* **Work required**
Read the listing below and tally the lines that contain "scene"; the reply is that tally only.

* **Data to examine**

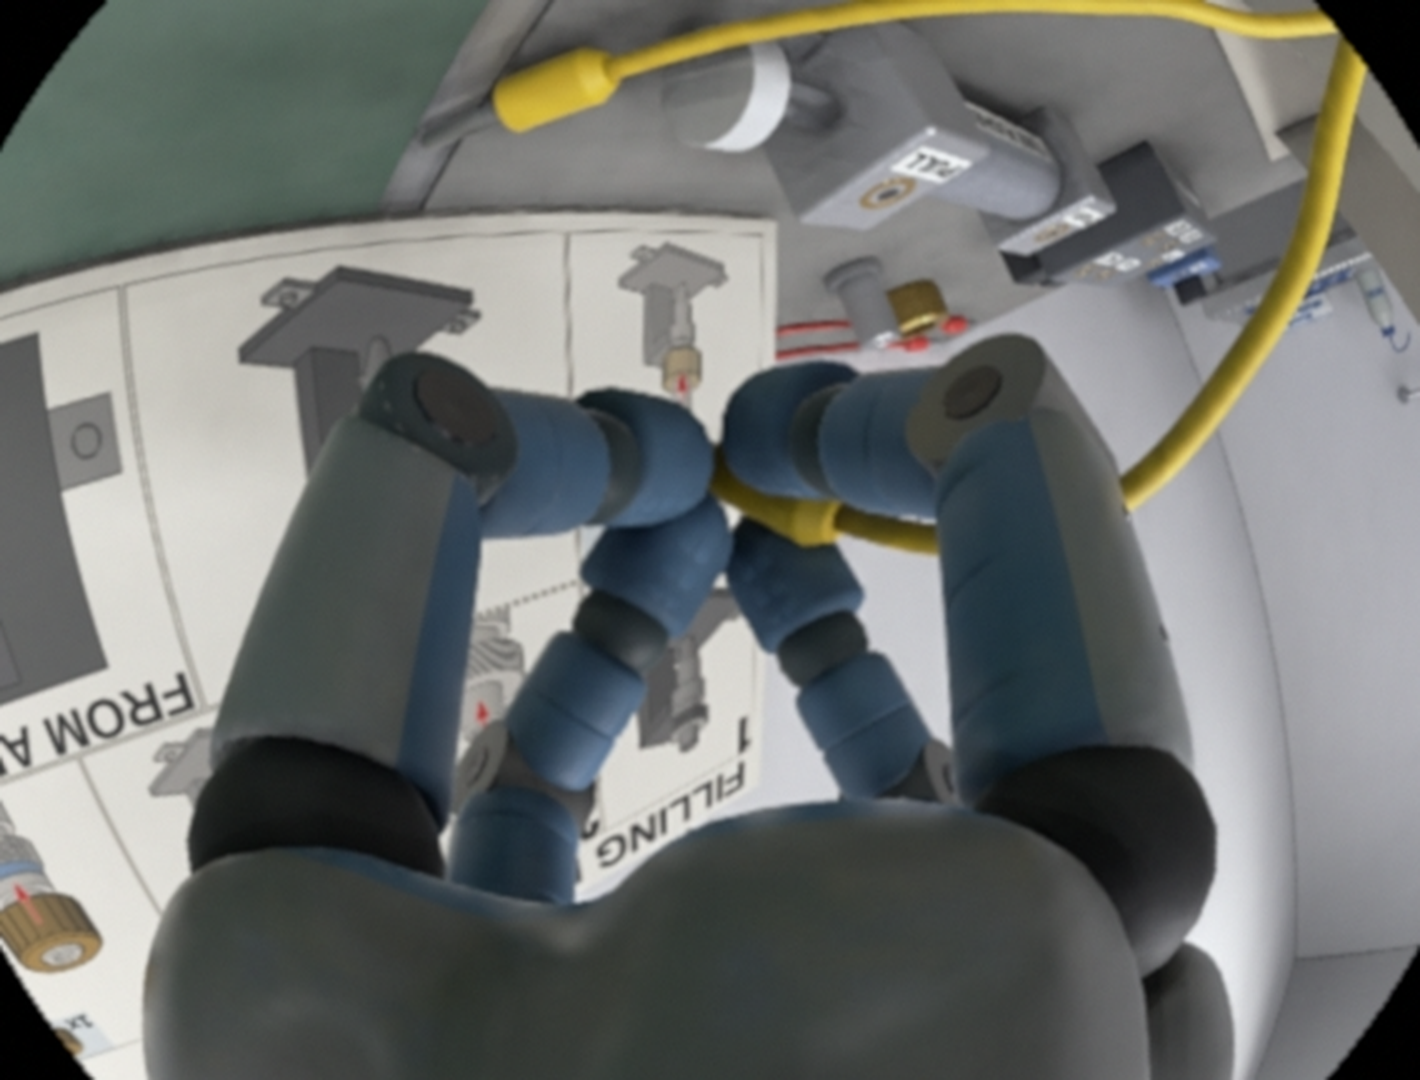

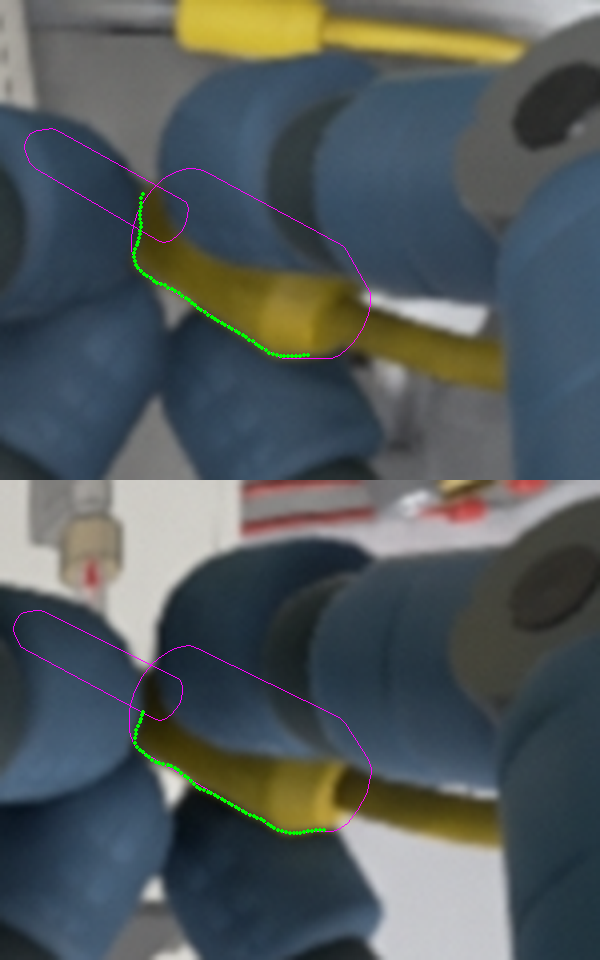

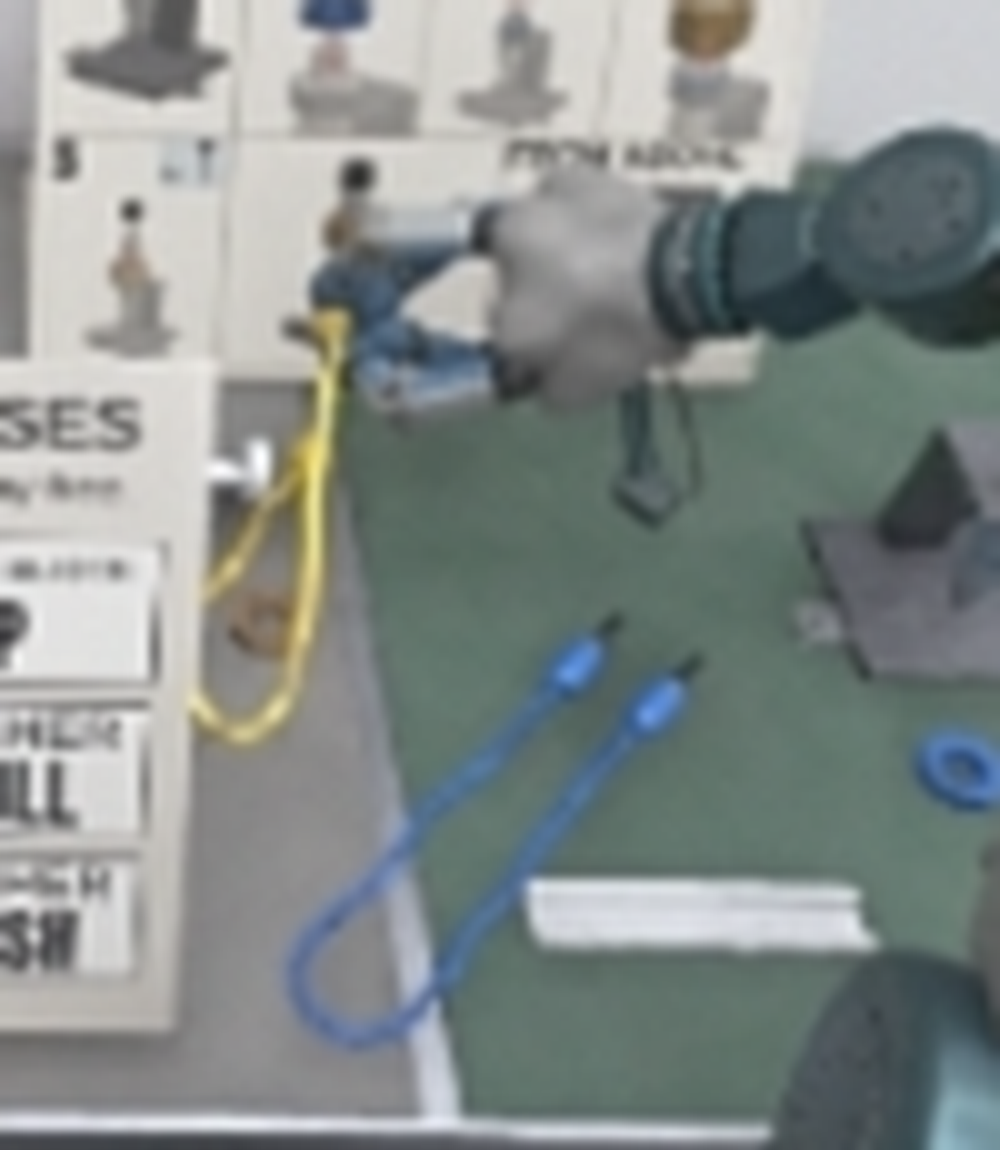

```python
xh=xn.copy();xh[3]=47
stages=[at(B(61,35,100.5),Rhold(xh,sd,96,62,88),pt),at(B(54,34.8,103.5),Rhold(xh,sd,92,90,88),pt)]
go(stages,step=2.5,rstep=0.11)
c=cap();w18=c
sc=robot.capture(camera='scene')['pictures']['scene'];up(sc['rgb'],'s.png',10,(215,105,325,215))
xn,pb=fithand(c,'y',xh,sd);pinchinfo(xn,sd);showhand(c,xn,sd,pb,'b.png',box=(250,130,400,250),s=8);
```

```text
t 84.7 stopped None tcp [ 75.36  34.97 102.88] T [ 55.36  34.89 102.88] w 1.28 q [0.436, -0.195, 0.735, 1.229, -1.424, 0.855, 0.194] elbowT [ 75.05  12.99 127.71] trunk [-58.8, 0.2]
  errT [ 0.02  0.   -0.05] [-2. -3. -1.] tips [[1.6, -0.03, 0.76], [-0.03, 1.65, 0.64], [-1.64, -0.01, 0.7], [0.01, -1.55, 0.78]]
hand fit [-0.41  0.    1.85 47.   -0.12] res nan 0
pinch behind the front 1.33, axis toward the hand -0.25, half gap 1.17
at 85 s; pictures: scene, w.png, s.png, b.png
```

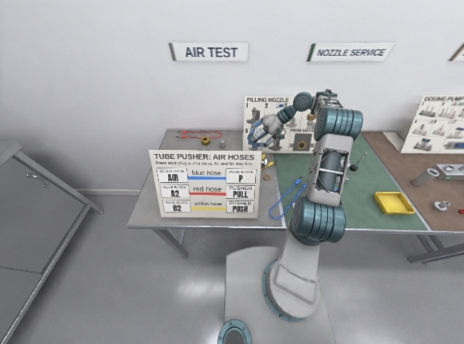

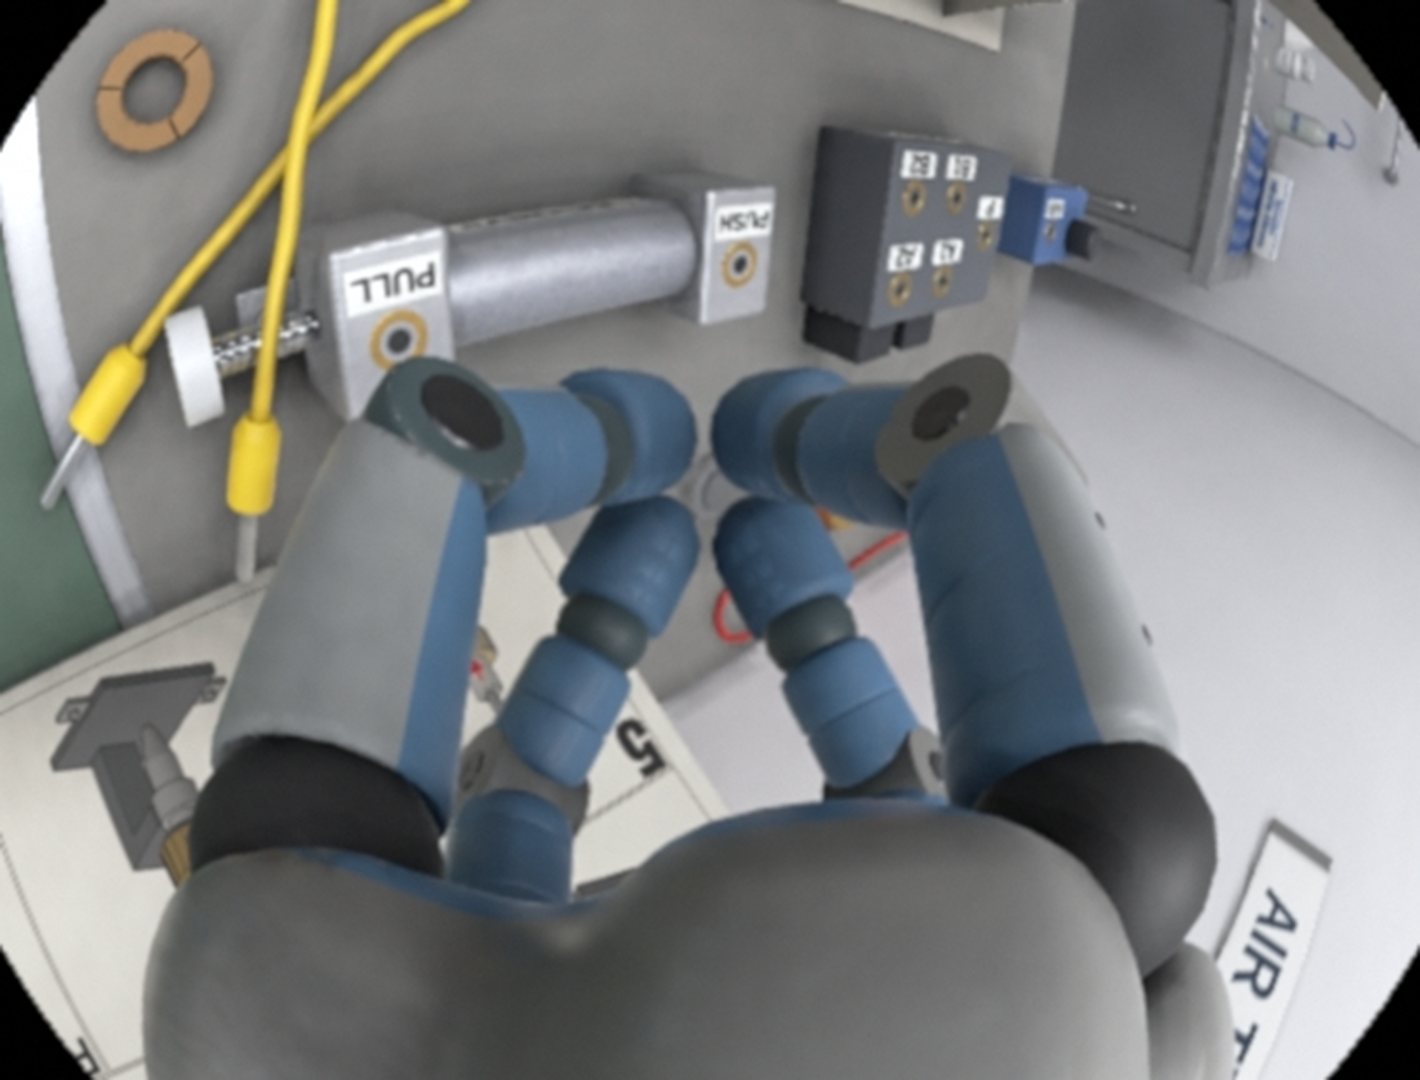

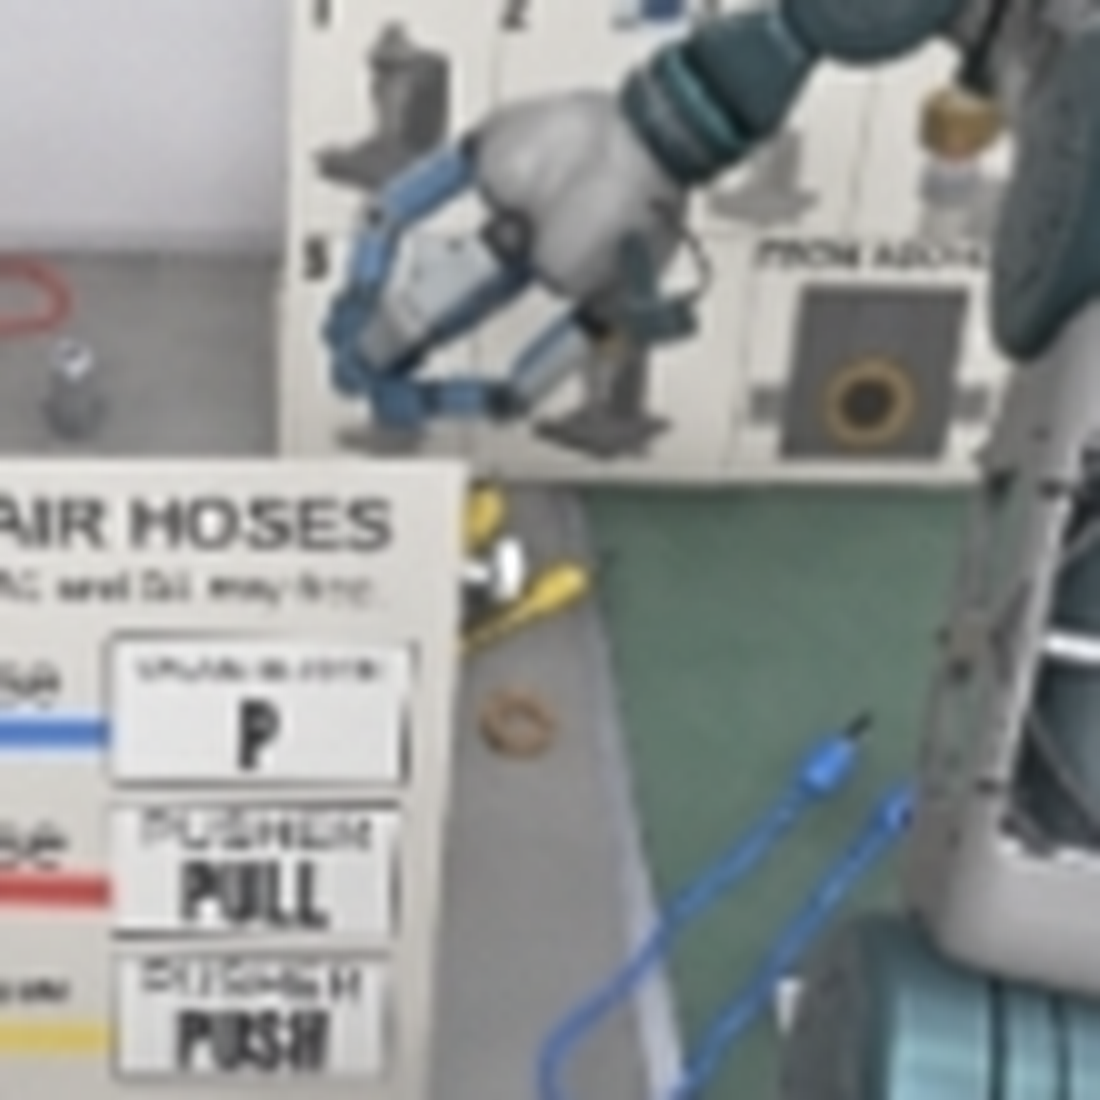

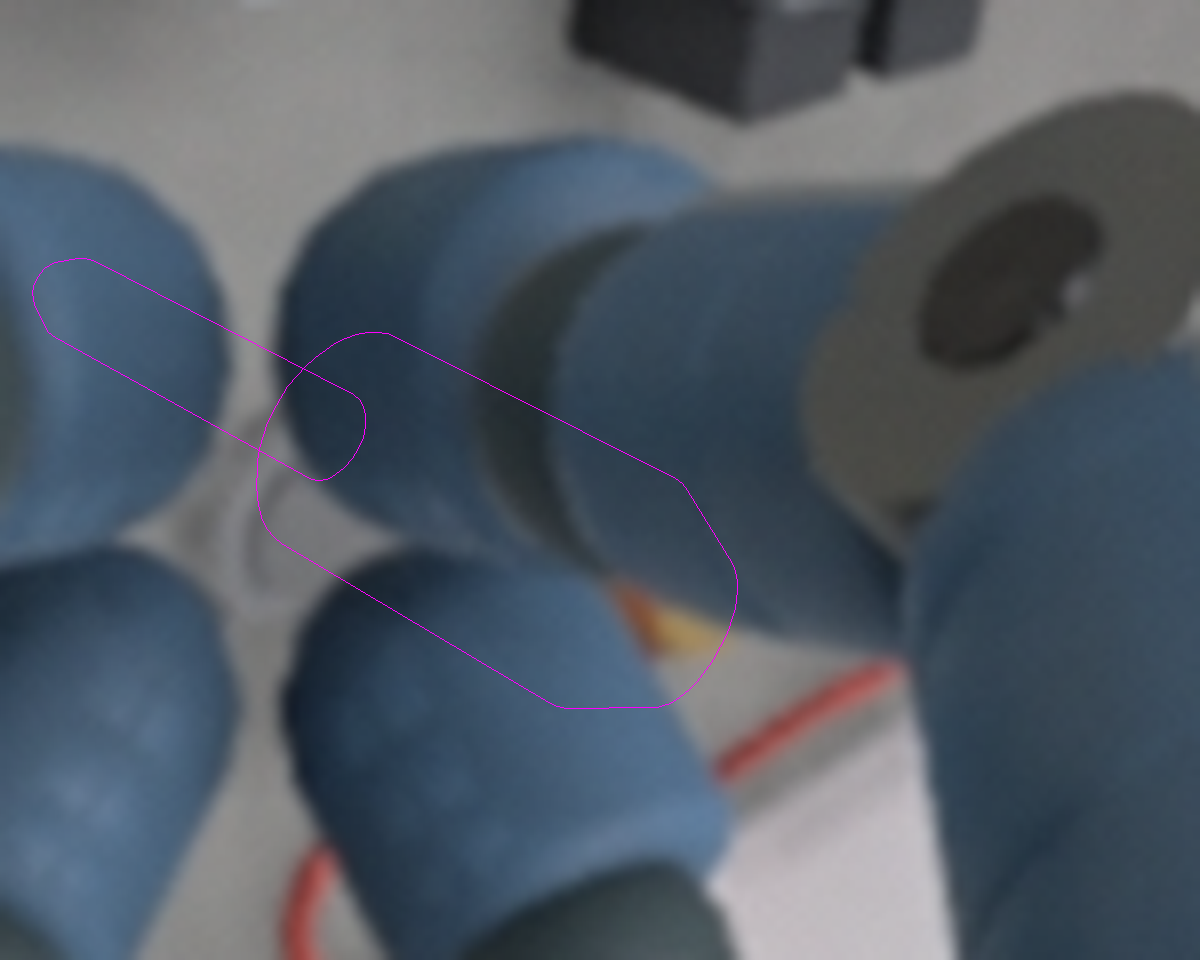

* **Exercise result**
2